Cancer Essay Competition – 2nd Prize Winner

Diya Kapila - 2nd Prize Winner
Diya Kapila

Our 2nd prize winner is:

 Diya Kapila

Diya is in her final year at Imperial College School of Medicine, where she undertook a BSc in Gastroenterology and Hepatology. She has worked as an academic researcher exploring the microbiome and its role in Clostridium Difficile infection. In the future, she hopes to pursue an academic clinical career in medicine. Congratulations, Diya!

Microbiome and Cancer: a Promising Future

This decade, the thrilling evolution of novel systems biology technologies has allowed us to explore the nexus between health and disease with greater innovation and scrutiny than ever before. Through metabonomics, metabolite exploration of biofluids, and metagenomics/metataxonomics, quantifying structure and functions of bacterial communities (1), the pronounced role of our microbiome in carcinogenesis, immune-surveillance and disease is becoming highly evident. Yet its vast future role in cancer investigation and treatment remains largely uncertain, with several important questions still to be answered.

Research purporting to the importance of our gut microbiome in various diseases, including Crohn’s disease, asthma and diabetes, is widely recognised. However, we are now gaining an appreciation of the complex interplay between our microbiome, inflammation and cancer: colorectal carcinogenesis is a notable example where gut F. nucleatum, B. fragilis, S.bovis and E. coli appear to play an active role (2). Another interesting facet of our microbiome is its relationship with our bile acid composition and pool size. Disturbance to this equilibrium can lead to numerous gastrointestinal cancers: research links cirrhosis, faecal bile acid concentrations and gut microbiota composition (3); and microbiota-mediated production of deoxycholic acid is associated with hepatocellular carcinoma (4). Interestingly, recent evidence shows that our gut microbiota play a further role, to enhance tumour immune-surveillance (5). It is now being shown that even cancer therapies, including oxaliplatin and cyclophosphamide efficacy are affected by distinct microbial environments (5). This renders the question: could we manipulate our microbiome to enhance chemotherapy in the future? The ability to modify our microbiome is remarkable, notably through probiotics, diet, antibiotics and age- perhaps now we could use this knowledge to alter it as a medical adjuvant to treatment, or even as a treatment itself.

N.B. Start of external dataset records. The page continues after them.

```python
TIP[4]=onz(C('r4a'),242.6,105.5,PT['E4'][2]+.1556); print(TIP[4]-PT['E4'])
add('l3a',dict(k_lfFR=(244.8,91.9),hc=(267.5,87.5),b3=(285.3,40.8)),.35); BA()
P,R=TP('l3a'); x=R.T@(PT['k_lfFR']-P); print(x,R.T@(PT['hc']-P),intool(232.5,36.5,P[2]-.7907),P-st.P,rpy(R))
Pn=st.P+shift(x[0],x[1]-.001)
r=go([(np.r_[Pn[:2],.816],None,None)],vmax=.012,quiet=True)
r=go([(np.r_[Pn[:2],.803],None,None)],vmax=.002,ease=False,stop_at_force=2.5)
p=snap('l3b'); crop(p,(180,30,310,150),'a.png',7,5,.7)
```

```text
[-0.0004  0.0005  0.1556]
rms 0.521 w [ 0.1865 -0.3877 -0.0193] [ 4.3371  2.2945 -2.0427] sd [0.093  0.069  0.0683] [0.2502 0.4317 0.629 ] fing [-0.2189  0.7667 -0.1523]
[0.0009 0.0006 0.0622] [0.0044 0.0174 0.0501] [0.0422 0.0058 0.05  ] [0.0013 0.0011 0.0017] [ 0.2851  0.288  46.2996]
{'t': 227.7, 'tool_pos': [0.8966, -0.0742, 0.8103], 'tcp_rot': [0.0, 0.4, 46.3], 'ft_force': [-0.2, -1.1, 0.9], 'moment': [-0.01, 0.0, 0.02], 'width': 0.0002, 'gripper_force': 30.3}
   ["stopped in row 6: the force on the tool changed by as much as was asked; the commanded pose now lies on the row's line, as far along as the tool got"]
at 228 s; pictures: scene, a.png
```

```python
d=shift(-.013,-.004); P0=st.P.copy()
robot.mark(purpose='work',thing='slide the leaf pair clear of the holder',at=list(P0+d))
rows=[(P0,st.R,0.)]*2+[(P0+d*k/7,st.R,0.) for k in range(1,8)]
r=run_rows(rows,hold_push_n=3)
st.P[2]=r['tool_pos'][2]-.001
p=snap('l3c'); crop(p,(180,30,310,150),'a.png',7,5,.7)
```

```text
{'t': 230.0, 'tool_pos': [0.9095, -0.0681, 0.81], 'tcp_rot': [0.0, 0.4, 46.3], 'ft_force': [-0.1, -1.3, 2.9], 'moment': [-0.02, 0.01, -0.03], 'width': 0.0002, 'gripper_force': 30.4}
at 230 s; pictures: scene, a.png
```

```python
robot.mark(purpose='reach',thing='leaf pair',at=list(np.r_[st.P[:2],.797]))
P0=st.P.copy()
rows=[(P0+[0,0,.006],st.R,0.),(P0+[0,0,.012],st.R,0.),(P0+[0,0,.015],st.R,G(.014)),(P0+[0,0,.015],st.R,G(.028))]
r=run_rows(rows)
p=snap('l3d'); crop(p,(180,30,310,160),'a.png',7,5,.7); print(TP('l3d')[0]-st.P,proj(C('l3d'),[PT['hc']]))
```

Despite acquiring the tools and the interest to develop new microbiome therapeutics, multiple questions and challenges still remain unaddressed. Unearthing the ‘good’ bacteria from the ‘bad’ is one immense challenge; it is hard to identify whether all these reported microbiome alterations are the cause or effect of carcinogenesis. Furthermore, manipulating our microbiome may have unwanted effects on other disease states or major safety implications (6). If we were to resolve these initial difficult questions, through initial honing of bacterial profiling and function, we would be one step closer to creating innovative screening tools, biomarkers and exciting therapeutics.

It is most definitely an enthralling, but challenging, time for novel system biology technologies and scientists are now beginning to fully uncover the inescapable significance of “microbiome immune-oncology” in cancer treatment and prevention.

References:

(1) Marchesi JR, Adams DH, Fava F, Hermes GDA, Hirschfield GM, Hold G, et al. The gut microbiota and host health: a new clinical frontier. Gut. 2016;65(2):330–339.

(2) Lucas C, Barnich N, Nguyen HTT. Microbiota, Inflammation and Colorectal Cancer. International Journal of Molecular Sciences. 2017;18(6):1310.

(3) Kakiyama G, Pandak WM, Gillevet PM, Hylemon PB, Heuman DM, Daita K, et al. Modulation of the fecal bile acid profile by gut microbiota in cirrhosis. J Hepatol. 2013;58(5):949–955.

(4) Yoshimoto S, Loo TM, Atarashi K, Kanda H, Sato S, Oyadomari S, et al. Obesity-induced gut microbial metabolite promotes liver cancer through senescence secretome. Nature. 2013;499(7456): 97–101.

(5) Zitvogel L, Ayyoub M, Routy B, Kroemer G. Microbiome and Anticancer Immunosurveillance. Cell. 2016;165(2):276-287.

(6) Mimee M, Citorik RJ, Lu TK. Microbiome therapeutics – Advances and challenges. Adv Drug Deliv Rev. 2016;105(Pt A):44-54.